En el segundo libro de Samuel capítulo 7 Dios envía a un profeta a darle buenas palabras al rey David y a la vez afirmar su reinado, estableciendo que su hijo edificaría la casa del Señor. Este mensaje fue un acto de fidelidad divina, una muestra de que Dios no solo estaba respaldando a David como rey, sino también confirmando que Su propósito se extendería a través de su descendencia. David estaba gozoso en gran manera al escuchar estas palabras, pues Dios había sido bueno y misericordioso con él, guiando cada paso de su vida desde sus humildes comienzos hasta el trono de Israel.
La promesa de que su hijo edificaría la casa del Señor era más que un simple mandato de construcción; era una señal de que la presencia de Dios continuaría con Israel, y que Su nombre sería exaltado de generación en generación. Esto también anticipaba la llegada de Aquel Hijo prometido que un día establecería un reino eterno, Jesucristo. Por lo tanto, las palabras dichas a David tenían un peso profético que trascendía a su propia vida y llegaban hasta el cumplimiento perfecto en Cristo.
Luego de las palabras que Dios le dio a David, este agradeció a Dios de la siguiente manera:
22 Por tanto, tú te has engrandecido, Jehová Dios; por cuanto no hay como tú, ni hay Dios fuera de ti, conforme a todo lo que hemos oído con nuestros oídos.
23 ¿Y quién como tu pueblo, como Israel, nación singular en la tierra? Porque fue Dios para rescatarlo por pueblo suyo, y para ponerle nombre, y para hacer grandezas a su favor, y obras terribles a tu tierra, por amor de tu pueblo que rescataste para ti de Egipto, de las naciones y de sus dioses.
24 Porque tú estableciste a tu pueblo Israel por pueblo tuyo para siempre; y tú, oh Jehová, fuiste a ellos por Dios.
2 Samuel 7:22-24
David no utilizó sus palabras para expresar cuán grande fue como rey, pues este sabía que todo lo que había logrado venía de la mano de Dios. Desde aquellos osos y leones que él derrotaba siendo un simple pastor de ovejas, hasta aquel gigante que atemorizaba al pueblo de Israel y que cayó con una piedrecita, todas esas victorias, pequeñas o grandes, fueron ganadas porque la mano de Dios estaba sobre él. Reconocer la soberanía de Dios en cada logro es un ejemplo claro de la verdadera humildad.

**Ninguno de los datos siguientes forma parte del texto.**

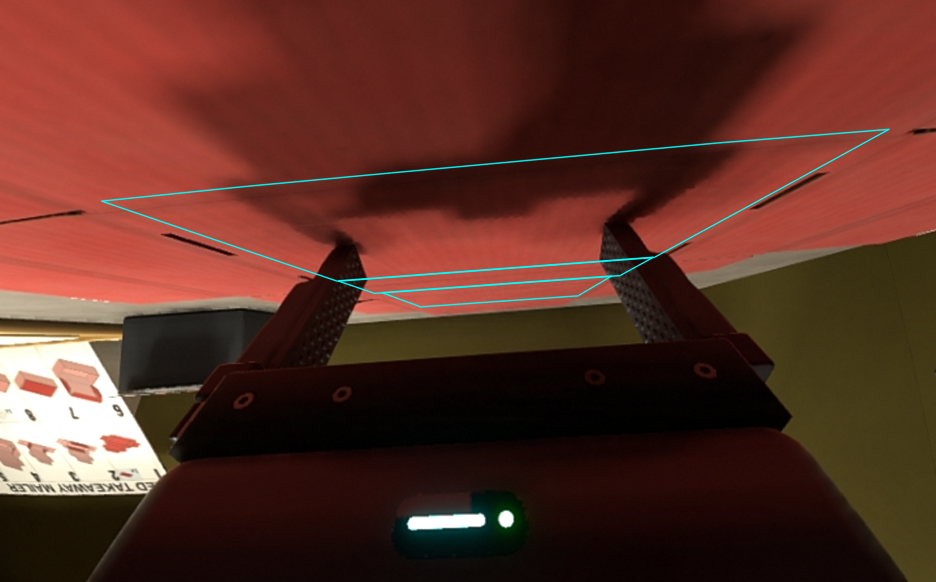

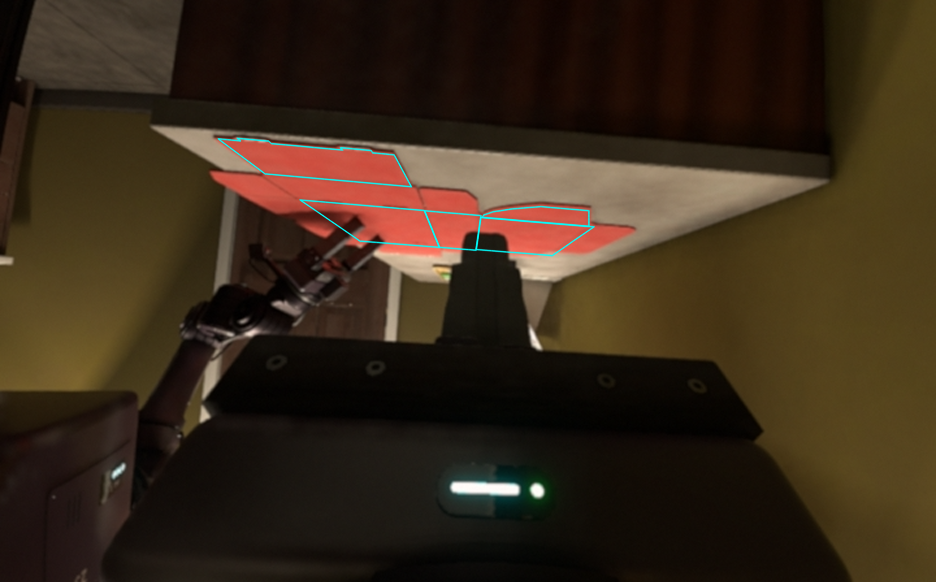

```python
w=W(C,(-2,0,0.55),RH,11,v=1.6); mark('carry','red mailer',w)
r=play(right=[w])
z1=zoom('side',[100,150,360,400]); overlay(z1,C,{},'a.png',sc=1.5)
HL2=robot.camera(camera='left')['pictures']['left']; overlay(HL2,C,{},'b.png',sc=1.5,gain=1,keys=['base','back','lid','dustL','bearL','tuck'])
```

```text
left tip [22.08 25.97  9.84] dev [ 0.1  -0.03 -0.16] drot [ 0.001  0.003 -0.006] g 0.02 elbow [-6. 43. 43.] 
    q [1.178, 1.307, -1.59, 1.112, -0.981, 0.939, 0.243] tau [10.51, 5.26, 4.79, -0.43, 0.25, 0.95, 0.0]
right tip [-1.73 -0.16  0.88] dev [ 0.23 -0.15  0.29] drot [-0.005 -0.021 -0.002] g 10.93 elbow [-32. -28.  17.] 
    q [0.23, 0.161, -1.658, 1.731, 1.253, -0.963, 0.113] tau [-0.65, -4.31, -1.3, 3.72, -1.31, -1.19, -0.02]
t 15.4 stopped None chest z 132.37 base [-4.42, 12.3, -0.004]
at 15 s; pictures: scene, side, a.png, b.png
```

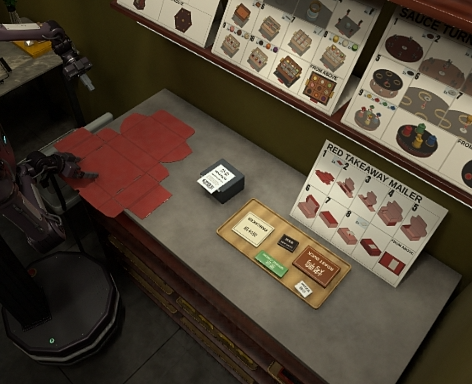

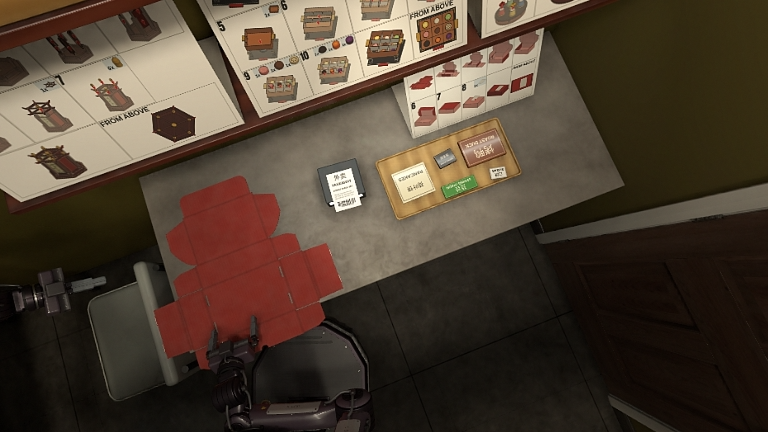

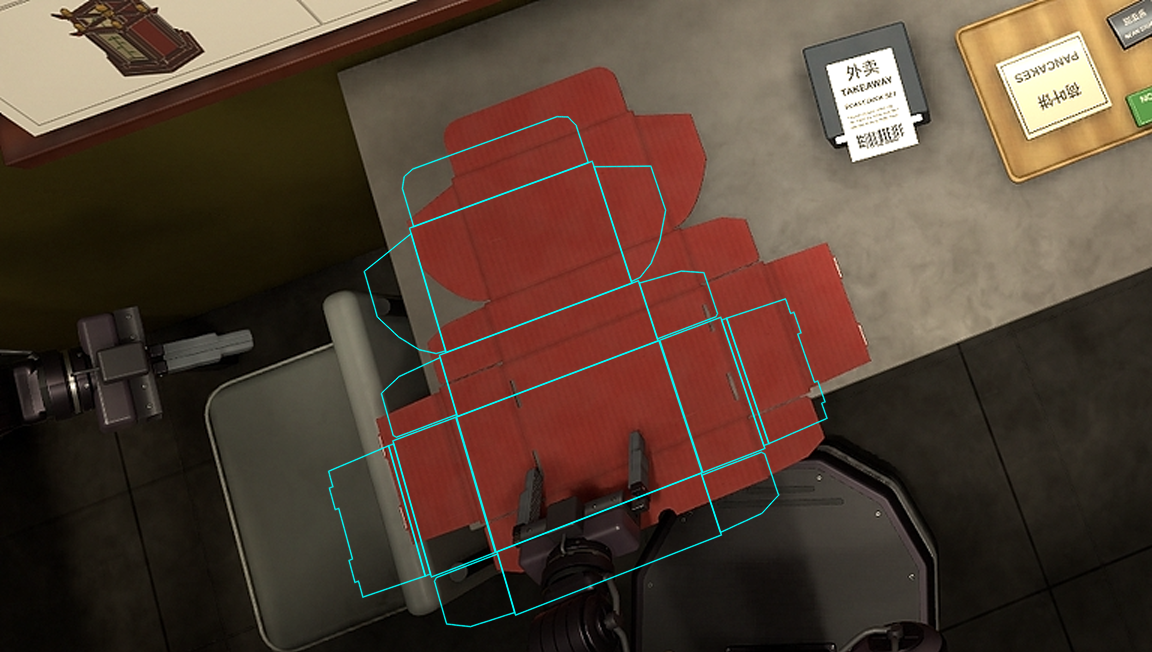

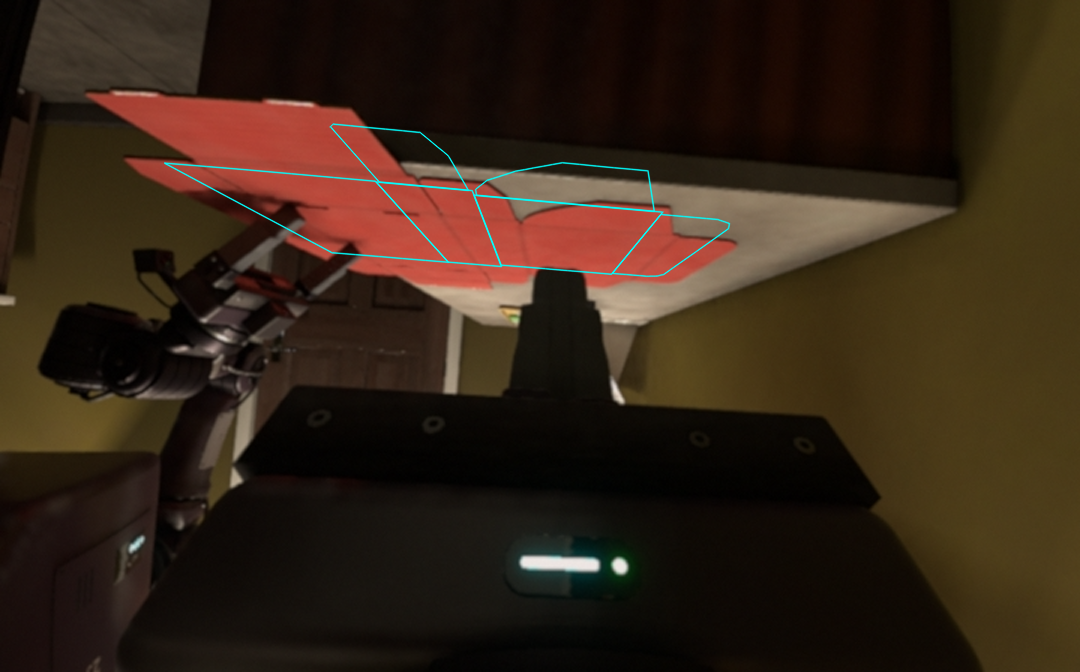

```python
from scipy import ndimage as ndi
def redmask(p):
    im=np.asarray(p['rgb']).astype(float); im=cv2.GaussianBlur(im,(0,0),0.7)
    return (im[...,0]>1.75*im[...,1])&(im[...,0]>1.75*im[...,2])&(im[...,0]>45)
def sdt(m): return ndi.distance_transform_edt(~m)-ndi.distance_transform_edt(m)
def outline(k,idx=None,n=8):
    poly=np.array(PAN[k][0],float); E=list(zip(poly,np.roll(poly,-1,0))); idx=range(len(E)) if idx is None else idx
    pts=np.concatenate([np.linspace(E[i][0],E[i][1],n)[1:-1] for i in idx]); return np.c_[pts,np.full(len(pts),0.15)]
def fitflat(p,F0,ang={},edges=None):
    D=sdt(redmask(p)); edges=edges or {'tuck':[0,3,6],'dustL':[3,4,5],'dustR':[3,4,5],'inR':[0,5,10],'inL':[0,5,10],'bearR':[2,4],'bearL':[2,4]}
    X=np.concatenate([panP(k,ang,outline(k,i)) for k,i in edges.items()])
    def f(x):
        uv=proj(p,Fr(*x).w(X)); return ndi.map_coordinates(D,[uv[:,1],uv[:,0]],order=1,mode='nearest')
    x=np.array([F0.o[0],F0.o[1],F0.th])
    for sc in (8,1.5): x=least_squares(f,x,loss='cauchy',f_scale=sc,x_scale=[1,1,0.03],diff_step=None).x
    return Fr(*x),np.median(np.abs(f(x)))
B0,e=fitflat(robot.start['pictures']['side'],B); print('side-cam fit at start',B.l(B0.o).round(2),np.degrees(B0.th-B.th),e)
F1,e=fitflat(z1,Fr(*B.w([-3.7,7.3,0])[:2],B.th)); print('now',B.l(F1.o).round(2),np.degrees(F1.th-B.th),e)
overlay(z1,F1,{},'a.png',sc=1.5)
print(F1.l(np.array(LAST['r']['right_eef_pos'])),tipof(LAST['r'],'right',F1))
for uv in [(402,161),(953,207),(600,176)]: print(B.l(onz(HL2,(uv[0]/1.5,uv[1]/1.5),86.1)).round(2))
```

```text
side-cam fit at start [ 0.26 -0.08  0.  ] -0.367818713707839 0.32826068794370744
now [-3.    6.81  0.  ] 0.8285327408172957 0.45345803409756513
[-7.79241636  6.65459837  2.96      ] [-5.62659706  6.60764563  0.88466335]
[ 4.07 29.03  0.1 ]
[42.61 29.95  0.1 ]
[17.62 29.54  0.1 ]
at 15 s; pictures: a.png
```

Si algo David tenía seguro era que no había otro Dios. Por eso exclamó: «Por tanto, tú te has engrandecido, Jehová Dios». Estas palabras encierran una gran lección para nosotros: las grandes cosas que suceden en nuestra vida no son nuestras obras, sino el reflejo del poder de Dios. Nosotros no merecemos mérito alguno, toda la gloria y la honra debe ser única y exclusivamente para Él. Muchas veces, el ser humano se exalta por logros personales, pero olvidamos que sin la gracia y dirección del Señor nada es posible.

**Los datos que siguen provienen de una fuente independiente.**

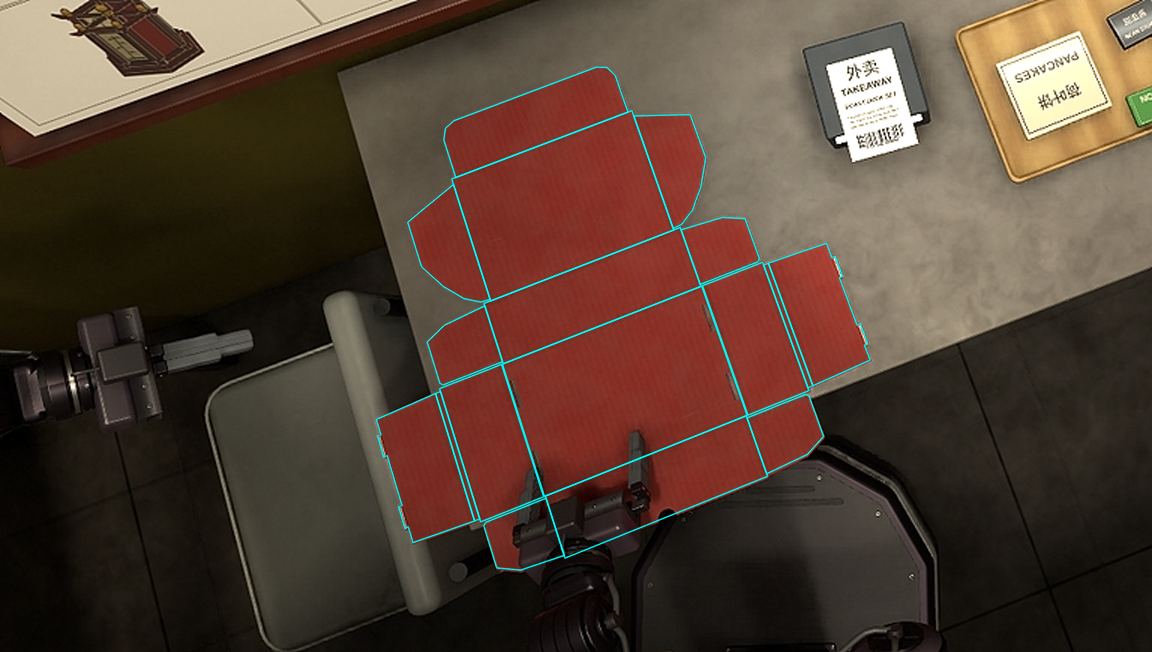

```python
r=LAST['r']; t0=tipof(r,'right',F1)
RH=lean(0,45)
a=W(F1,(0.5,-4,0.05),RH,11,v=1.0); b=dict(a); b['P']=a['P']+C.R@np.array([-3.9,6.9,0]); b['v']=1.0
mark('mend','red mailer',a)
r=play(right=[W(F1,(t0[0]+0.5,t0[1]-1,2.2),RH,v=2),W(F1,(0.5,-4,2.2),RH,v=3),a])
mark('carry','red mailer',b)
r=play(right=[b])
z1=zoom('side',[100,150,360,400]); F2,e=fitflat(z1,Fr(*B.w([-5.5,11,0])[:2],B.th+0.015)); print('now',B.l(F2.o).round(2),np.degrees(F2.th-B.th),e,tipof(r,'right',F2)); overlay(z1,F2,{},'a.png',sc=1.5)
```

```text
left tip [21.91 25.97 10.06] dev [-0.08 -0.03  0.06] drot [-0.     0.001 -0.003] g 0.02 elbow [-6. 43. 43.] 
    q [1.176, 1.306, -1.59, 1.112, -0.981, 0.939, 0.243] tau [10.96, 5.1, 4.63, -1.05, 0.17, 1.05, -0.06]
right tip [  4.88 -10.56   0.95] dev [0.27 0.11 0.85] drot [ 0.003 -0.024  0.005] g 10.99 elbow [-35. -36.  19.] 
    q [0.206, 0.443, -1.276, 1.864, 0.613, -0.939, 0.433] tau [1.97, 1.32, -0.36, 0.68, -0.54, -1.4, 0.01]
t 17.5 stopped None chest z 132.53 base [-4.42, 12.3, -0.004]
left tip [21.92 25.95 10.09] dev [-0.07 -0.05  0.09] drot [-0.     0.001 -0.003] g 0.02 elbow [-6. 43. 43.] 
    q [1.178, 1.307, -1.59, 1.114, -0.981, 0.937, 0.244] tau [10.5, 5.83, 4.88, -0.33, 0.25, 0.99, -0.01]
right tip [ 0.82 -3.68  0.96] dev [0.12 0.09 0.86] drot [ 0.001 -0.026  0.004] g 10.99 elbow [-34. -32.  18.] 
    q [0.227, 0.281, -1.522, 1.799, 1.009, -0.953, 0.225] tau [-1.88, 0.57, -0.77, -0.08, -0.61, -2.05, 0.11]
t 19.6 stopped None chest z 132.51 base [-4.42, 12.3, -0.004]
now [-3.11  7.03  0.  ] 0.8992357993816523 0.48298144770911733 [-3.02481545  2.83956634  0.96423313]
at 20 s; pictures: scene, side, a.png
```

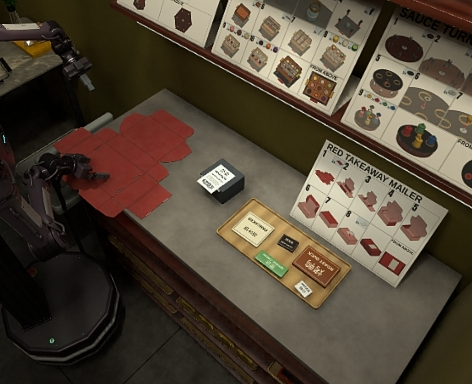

El rey también reconocía la forma en la que Dios había apartado a Israel para Sí como pueblo amado. Israel no era cualquier nación; había sido escogida, rescatada de Egipto y establecida como pueblo santo para Dios. Esa elección mostraba la fidelidad del Señor a Su pacto, aun cuando el pueblo muchas veces se desviaba. Esto debe recordarnos que el amor de Dios no se basa en nuestros méritos, sino en Su pacto y misericordia eterna.

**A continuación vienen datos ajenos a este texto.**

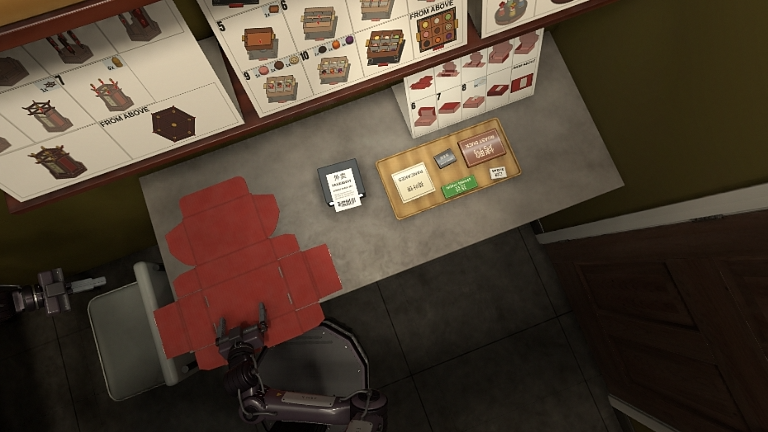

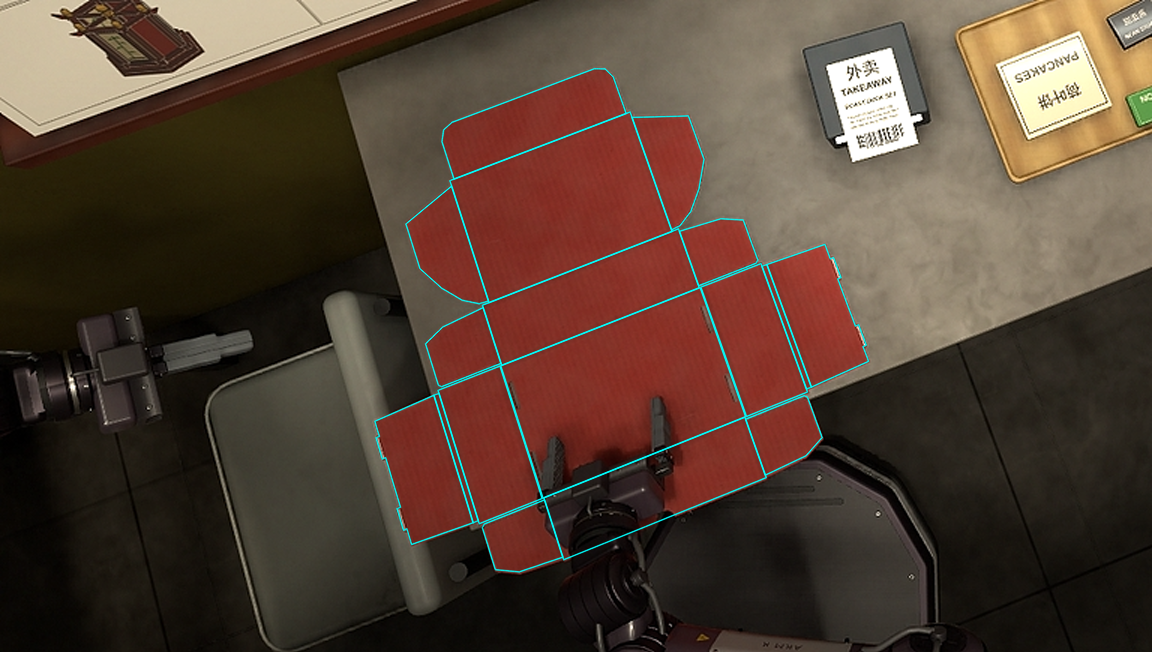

Hoy nosotros, por medio de Jesucristo, también hemos sido hechos parte de ese pueblo escogido. La obra redentora de Cristo nos ha injertado en el pacto, de manera que ahora somos linaje escogido, real sacerdocio, nación santa y pueblo adquirido por Dios (1 Pedro 2:9). Así como David reconoció la grandeza de ser llamado pueblo de Dios, también debemos nosotros reconocer con gratitud que ya no somos extraños ni extranjeros, sino conciudadanos de los santos y miembros de la familia de Dios.
En conclusión, la oración de David en 2 Samuel 7 no es solo un testimonio histórico, sino una enseñanza vigente para nosotros hoy. Nos muestra la importancia de reconocer que todo lo que tenemos y somos viene de Dios. Nos recuerda que debemos vivir con gratitud, adoración y dependencia absoluta del Señor. Y nos asegura que así como Dios fue fiel con David e Israel, también será fiel con nosotros, Su iglesia. Al igual que David, levantemos nuestra voz para decir: «No hay como Tú, Jehová Dios», y vivamos cada día confiando en Su fidelidad eterna.